Banner Iklan

Senator Lia Istifhama Refleksikan Hari Kartini: Perempuan Bisa Jadi Pemimpin di Era Modern?

Admin JSN
22 April 2026 | 12.18 WIB Last Updated 2026-04-22T05:19:22Z
Senator DPD RI Lia Istifhama saat menerima penghargaan dari media atas sepak terjangnya sebagai penyambung aspirasi masyarakat ke Senayan./dok. Istimewa

SURABAYA | JATIMSATUNEWS.COM - Senator DPD RI Lia Istifhama merefleksikan momen Hari Kartini 2026 pada Selasa, 21 April untuk memikirkan lagi tentang kepemimpinan perempuan di era modern.

Menurut Anggota Komite III DPD RI, Lia Istifhama, peringatan Hari Kartini dapat menjadi ruang refleksi atas peran strategis perempuan di tengah perubahan zaman yang semakin dinamis.

Pada era modern, perempuan tidak lagi ditempatkan sebagai objek pembangunan, melainkan telah bertransformasi menjadi subjek utama, bahkan pengarah dalam berbagai sektor kehidupan.

Melihat hal ini, Lia Istifhama menilai kemajuan kesetaraan gender saat ini sudah semakin nyata. Perempuan kini tampil sebagai pengambil keputusan, pemimpin, sekaligus penggerak perubahan di berbagai bidang.

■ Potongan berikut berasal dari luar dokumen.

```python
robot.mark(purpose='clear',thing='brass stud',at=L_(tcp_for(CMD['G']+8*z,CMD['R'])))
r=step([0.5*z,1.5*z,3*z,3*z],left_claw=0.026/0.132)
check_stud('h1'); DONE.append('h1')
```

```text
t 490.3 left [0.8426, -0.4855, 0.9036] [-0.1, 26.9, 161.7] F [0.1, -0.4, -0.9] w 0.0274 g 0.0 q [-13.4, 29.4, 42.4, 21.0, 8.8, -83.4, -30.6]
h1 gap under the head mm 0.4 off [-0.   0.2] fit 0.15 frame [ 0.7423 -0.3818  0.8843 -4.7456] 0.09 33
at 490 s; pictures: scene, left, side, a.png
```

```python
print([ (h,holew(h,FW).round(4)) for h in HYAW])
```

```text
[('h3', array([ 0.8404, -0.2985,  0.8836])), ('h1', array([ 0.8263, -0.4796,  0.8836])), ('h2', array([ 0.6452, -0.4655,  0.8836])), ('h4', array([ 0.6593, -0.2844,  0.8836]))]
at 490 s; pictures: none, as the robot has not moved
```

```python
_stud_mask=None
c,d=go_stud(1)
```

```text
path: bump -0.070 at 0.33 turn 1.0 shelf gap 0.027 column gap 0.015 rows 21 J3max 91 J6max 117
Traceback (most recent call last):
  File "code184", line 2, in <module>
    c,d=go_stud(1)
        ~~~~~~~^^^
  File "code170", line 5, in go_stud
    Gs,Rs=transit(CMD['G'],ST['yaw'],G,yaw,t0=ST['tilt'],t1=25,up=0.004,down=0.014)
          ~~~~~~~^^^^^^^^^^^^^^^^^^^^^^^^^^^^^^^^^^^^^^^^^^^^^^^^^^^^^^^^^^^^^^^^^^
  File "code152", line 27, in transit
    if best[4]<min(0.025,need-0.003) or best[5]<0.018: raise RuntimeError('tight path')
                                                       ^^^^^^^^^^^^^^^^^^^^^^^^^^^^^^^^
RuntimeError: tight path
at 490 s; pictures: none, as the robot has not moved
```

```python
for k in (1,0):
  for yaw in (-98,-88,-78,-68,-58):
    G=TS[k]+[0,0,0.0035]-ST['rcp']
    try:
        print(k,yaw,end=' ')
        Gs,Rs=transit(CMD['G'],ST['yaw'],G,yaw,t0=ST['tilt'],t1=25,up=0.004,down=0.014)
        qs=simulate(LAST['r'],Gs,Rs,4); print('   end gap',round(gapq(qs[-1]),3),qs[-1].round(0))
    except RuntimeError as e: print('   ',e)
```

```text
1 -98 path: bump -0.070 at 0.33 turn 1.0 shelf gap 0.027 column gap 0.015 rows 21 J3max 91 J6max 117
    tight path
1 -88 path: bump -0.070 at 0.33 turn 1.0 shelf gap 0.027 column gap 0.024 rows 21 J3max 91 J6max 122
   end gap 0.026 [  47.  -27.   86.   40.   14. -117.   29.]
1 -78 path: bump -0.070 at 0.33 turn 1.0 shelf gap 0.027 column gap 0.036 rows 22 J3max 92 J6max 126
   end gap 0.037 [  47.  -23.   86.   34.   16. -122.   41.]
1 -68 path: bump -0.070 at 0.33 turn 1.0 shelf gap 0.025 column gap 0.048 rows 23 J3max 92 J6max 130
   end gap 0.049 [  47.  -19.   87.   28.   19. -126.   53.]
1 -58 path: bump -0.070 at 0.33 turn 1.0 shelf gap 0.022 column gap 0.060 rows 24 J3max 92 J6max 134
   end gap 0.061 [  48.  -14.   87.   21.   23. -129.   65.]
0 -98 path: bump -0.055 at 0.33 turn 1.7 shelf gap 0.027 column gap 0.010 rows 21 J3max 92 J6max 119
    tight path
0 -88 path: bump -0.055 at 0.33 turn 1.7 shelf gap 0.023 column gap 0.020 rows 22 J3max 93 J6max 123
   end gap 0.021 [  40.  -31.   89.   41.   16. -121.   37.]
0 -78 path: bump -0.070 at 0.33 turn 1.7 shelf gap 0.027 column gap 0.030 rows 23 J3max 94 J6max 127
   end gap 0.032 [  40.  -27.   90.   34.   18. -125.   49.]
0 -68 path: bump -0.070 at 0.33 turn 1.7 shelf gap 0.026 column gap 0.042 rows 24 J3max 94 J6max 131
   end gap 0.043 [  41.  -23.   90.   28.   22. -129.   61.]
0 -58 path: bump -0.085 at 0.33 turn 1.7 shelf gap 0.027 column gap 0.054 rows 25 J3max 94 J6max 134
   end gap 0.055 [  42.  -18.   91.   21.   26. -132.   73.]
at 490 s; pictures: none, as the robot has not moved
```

Perempuan Sudah Maju, Namun Tantangan Solidaritas Masih Nyata

Pada dialog Aspirasi edisi Hari Kartini di Pro1 RRI Surabaya, Selasa (21/4), Lia mengungkapkan bahwa ruang bagi perempuan untuk berkembang kini makin terbuka lebar.

"Kalau kita lihat saat ini, perempuan sudah banyak yang berada di posisi strategis. Mereka memimpin organisasi, menjadi menteri, kepala dinas, hingga terlibat langsung dalam pengambilan kebijakan," ungkapnya.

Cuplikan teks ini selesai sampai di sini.